Aim: To work on Hepatitis C Virus (HCV), one of the major causes of liver cirrhosis and hepatocellular carcinoma, polymerase of genotype 4a that have no solved structures deposited in the protein data bank (PDB) yet. Understanding the dynamics and testing some novel inhibitors are also covered.
Materials and methods: Molecular Dynamics Simulation (MDS) is performed for a period of 1 μs on comparatively modeled then validated NS5b of subtype 4a. Following MDS analysis, molecular docking is performed to test the inhibitory performance of eight novels suggested guanosine derivatives using 181 different conformations of the protein model gathered during the MDS run after the equilibration period.

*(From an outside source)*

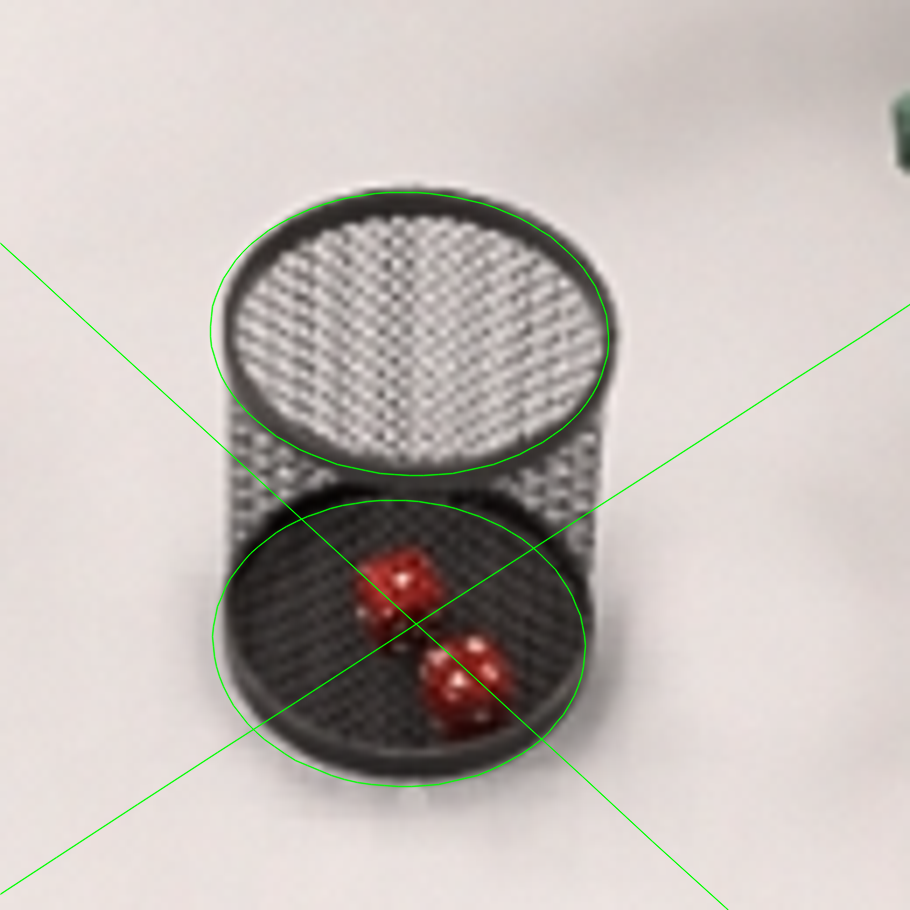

Key findings: The results yield that the eight modified, at position 2', GTP derivatives (fluorine, Hydroxyl, and sulphonyl oxydanyl) have binding energies comparable to the parent molecule, GTP. Besides, the eight suggested compounds have lower binding energies (and hence better in binding) compared to sofosbuvir (a drug approved by FDA in 2013 against HCV) and ribavirin (a wide range acting antiviral drug used before against HCV).
Significance: Combined molecular dynamics and molecular docking are able to test the hypothesis of HCV polymerase dynamics doesn't affect the nucleotides (or nucleotide inhibitors) binding to its active site. Despite the reported highly dynamic subtype 4a of HCV; all the nucleotide inhibitors under the study are able to, tightly, bind to NS5b of genotype 4a. This behavior is reported before for the Zika virus polymerase, as well.
Keywords: HCV genotype 4a; Molecular dynamics simulation; Molecular modeling; Nucleotide inhibitors; Polymerase; Protein-ligand docking.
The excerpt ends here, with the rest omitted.